Focus 19 Maggio 2021

Steatosi epatica non alcolica, le cellule immunitarie hanno un ruolo chiave nello sviluppo della malattia

Il loro nome è CXCR3 + Th17 o ihTh17. Sono cellule T immunitarie, infiammatorie. Sarebbe loro il ruolo chiave dietro all’infiammazione eccessiva e ai danni potenzialmente letali al fegato che si sviluppano a seguito della steatosi epatica non alcolica (NAFLD).
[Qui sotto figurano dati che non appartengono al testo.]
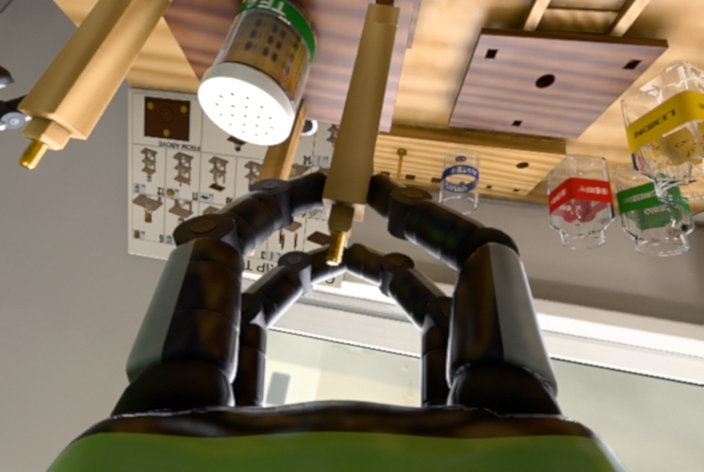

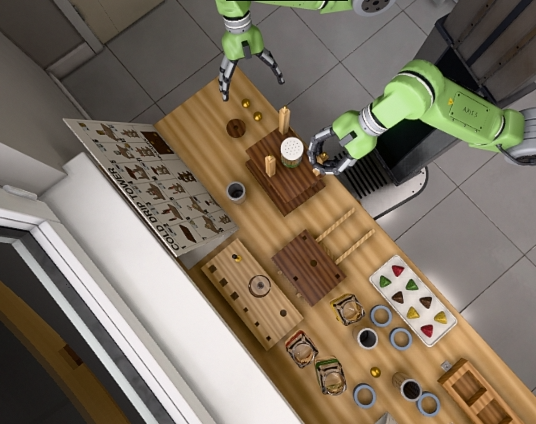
È quanto emerge da uno studio condotto al Cincinnati Children’s Hospital Medical Center e pubblicato su Cell Metabolism.

Si tratta della malattia epatica cronica più diffusa nel mondo e la principale causa di trapianti di fegato non solo negli adulti, ma anche nei bambini: in mancata disponibilità di intervento, può essere fatale, un fattore confermato dai numeri secondo i quali ogni anno oltre 30mila persone perdono la vita per la NAFLD. Programmi dietetici, esercizio fisico o farmaci hanno rappresentato nel corso degli anni il modo generalmente più utilizzato per contrastare questa forma epatica. Tuttavia, una volta diagnosticata, perdere peso non è poi sufficiente al suo superamento. In base a quanto sviluppato dai ricercatori statunitensi, è emerso che l’eccessiva deposizione di grasso nel fegato, per via dell’obesità, può alterare il microambiente epatico in modo da attirare una popolazione specifica di cellule T immunitarie. Queste, chiamate cellule epatiche infiammatorie CXCR3 + Th17 o cellule ihTh17, continuano a provocare un’infiammazione eccessiva e danni all’organo potenzialmente letali.
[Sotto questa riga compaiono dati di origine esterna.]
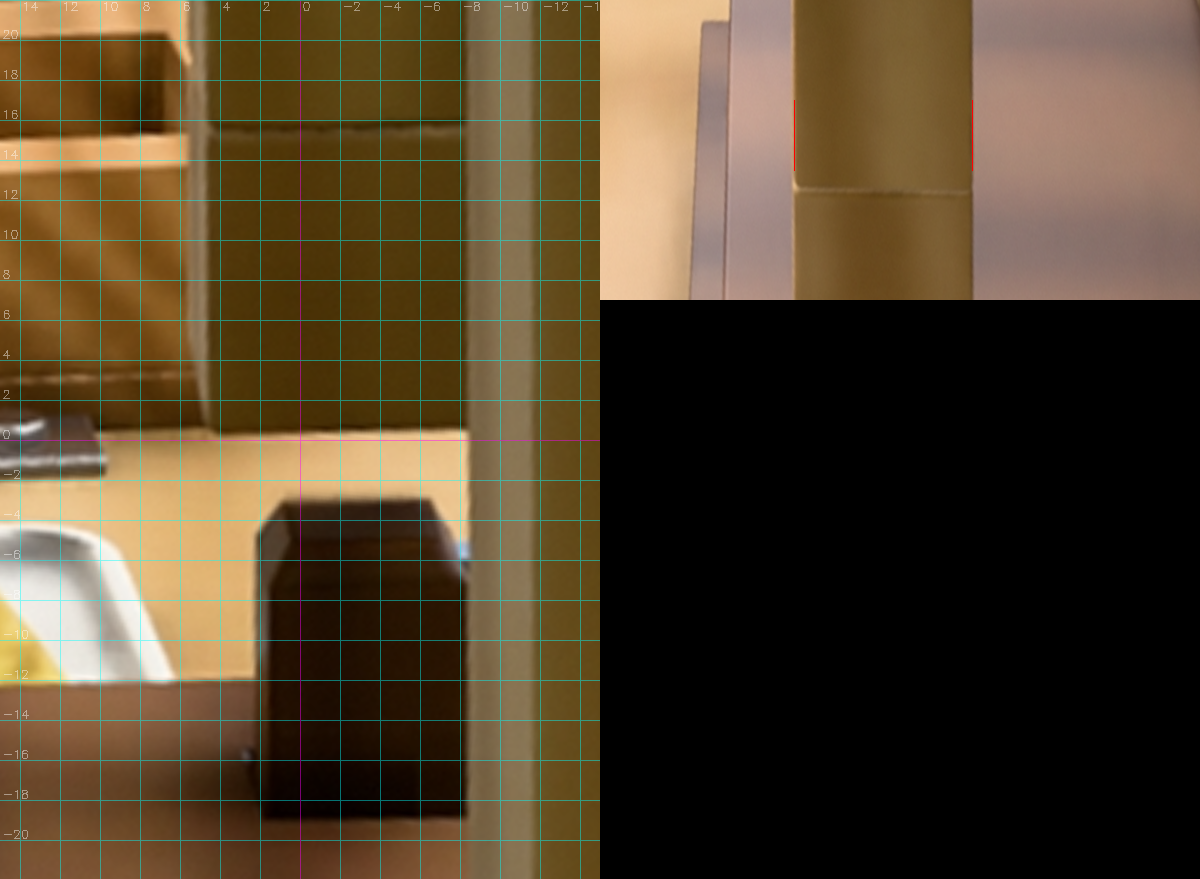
Gli esperimenti effettuati con cellule e tessuti umani e topi geneticamente modificati hanno evidenziato che è l’obesità stessa a dare origine a un percorso molecolare con un’espressione eccessiva dei geni CXCL10 e CXCR3. Una condizione che attira sempre più cellule immunitarie verso il fegato, con un conseguente ciclo infiammatorio che contribuisce a danneggiare le funzionalità epatiche. Per provare a interrompere questo processo, i ricercatori hanno allevato topi privi di espressione del gene Pkm2 nelle cellule T: quando a questi animali è stato somministrato un tipo di dieta che predispone all’obesità, hanno preso comunque preso, ma senza subire i danni al fegato riportati dai topi non modificati. Molti dei geni chiave e delle attività molecolari registrati nei roditori potrebbero riguardare anche le cellule umane.

Un risultato che, se confermato da studi successivi, aprirebbe la porta a nuove terapie per ridurre i danni generati dalla steatosi epatica non alcolica.